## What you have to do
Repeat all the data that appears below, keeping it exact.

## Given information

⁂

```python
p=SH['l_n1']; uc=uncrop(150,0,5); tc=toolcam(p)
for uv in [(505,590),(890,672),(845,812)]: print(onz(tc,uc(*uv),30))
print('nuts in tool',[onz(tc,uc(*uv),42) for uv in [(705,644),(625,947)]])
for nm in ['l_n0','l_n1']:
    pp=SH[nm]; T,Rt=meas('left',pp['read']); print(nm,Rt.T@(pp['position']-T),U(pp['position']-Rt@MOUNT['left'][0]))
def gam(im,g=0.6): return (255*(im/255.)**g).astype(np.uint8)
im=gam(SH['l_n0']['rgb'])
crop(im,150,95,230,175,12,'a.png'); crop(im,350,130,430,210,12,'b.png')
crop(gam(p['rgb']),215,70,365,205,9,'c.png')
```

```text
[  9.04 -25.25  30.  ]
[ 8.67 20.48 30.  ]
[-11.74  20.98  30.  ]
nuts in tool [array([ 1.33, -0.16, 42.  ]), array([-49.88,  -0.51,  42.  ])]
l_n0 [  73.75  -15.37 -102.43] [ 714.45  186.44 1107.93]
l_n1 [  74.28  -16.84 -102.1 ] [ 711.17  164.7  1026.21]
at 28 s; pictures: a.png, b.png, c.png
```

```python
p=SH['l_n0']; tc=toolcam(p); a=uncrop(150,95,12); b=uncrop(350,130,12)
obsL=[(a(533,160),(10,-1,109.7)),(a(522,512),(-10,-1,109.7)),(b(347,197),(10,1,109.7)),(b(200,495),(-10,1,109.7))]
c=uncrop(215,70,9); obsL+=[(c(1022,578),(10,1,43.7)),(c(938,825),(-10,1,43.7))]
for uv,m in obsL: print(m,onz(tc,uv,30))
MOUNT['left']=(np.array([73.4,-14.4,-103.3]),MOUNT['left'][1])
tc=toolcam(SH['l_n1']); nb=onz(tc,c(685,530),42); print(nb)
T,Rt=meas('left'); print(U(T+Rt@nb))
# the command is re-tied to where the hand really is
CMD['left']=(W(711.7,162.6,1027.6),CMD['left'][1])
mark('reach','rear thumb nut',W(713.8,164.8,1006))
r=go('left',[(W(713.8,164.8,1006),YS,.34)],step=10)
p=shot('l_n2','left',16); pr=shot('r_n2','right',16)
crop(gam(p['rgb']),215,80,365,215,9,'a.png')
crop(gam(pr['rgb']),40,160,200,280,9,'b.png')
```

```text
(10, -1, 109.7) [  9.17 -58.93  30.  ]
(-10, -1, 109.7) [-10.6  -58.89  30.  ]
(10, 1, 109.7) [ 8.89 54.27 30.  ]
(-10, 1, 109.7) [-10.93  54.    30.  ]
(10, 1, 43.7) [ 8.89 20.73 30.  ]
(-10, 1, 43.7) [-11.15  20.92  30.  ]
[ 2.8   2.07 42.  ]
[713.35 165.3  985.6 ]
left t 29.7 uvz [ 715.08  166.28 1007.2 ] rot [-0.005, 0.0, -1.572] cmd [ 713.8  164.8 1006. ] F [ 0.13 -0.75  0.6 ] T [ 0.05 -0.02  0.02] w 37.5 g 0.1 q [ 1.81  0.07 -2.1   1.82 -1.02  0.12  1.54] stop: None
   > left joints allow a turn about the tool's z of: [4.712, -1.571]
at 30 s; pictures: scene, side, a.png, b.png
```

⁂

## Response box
```python
p=SH['l_n1']; uc=uncrop(150,0,5); tc=toolcam(p)
for uv in [(505,590),(890,672),(845,812)]: print(onz(tc,uc(*uv),30))
print('nuts in tool',[onz(tc,uc(*uv),42) for uv in [(705,644),(625,947)]])
for nm in ['l_n0','l_n1']:
    pp=SH[nm]; T,Rt=meas('left',pp['read']); print(nm,Rt.T@(pp['position']-T),U(pp['position']-Rt@MOUNT['left'][0]))
def gam(im,g=0.6): return (255*(im/255.)**g).astype(np.uint8)
im=gam(SH['l_n0']['rgb'])
crop(im,150,95,230,175,12,'a.png'); crop(im,350,130,430,210,12,'b.png')
crop(gam(p['rgb']),215,70,365,205,9,'c.png')
```

```text
[  9.04 -25.25  30.  ]
[ 8.67 20.48 30.  ]
[-11.74  20.98  30.  ]
nuts in tool [array([ 1.33, -0.16, 42.  ]), array([-49.88,  -0.51,  42.  ])]
l_n0 [  73.75  -15.37 -102.43] [ 714.45  186.44 1107.93]
l_n1 [  74.28  -16.84 -102.1 ] [ 711.17  164.7  1026.21]
at 28 s; pictures: a.png, b.png, c.png
```

```python
p=SH['l_n0']; tc=toolcam(p); a=uncrop(150,95,12); b=uncrop(350,130,12)
obsL=[(a(533,160),(10,-1,109.7)),(a(522,512),(-10,-1,109.7)),(b(347,197),(10,1,109.7)),(b(200,495),(-10,1,109.7))]
c=uncrop(215,70,9); obsL+=[(c(1022,578),(10,1,43.7)),(c(938,825),(-10,1,43.7))]
for uv,m in obsL: print(m,onz(tc,uv,30))
MOUNT['left']=(np.array([73.4,-14.4,-103.3]),MOUNT['left'][1])
tc=toolcam(SH['l_n1']); nb=onz(tc,c(685,530),42); print(nb)
T,Rt=meas('left'); print(U(T+Rt@nb))
# the command is re-tied to where the hand really is
CMD['left']=(W(711.7,162.6,1027.6),CMD['left'][1])
mark('reach','rear thumb nut',W(713.8,164.8,1006))
r=go('left',[(W(713.8,164.8,1006),YS,.34)],step=10)
p=shot('l_n2','left',16); pr=shot('r_n2','right',16)
crop(gam(p['rgb']),215,80,365,215,9,'a.png')
crop(gam(pr['rgb']),40,160,200,280,9,'b.png')
```

```text
(10, -1, 109.7) [  9.17 -58.93  30.  ]
(-10, -1, 109.7) [-10.6  -58.89  30.  ]
(10, 1, 109.7) [ 8.89 54.27 30.  ]
(-10, 1, 109.7) [-10.93  54.    30.  ]
(10, 1, 43.7) [ 8.89 20.73 30.  ]
(-10, 1, 43.7) [-11.15  20.92  30.  ]
[ 2.8   2.07 42.  ]
[713.35 165.3  985.6 ]
left t 29.7 uvz [ 715.08  166.28 1007.2 ] rot [-0.005, 0.0, -1.572] cmd [ 713.8  164.8 1006. ] F [ 0.13 -0.75  0.6 ] T [ 0.05 -0.02  0.02] w 37.5 g 0.1 q [ 1.81  0.07 -2.1   1.82 -1.02  0.12  1.54] stop: None
   > left joints allow a turn about the tool's z of: [4.712, -1.571]
at 30 s; pictures: scene, side, a.png, b.png
```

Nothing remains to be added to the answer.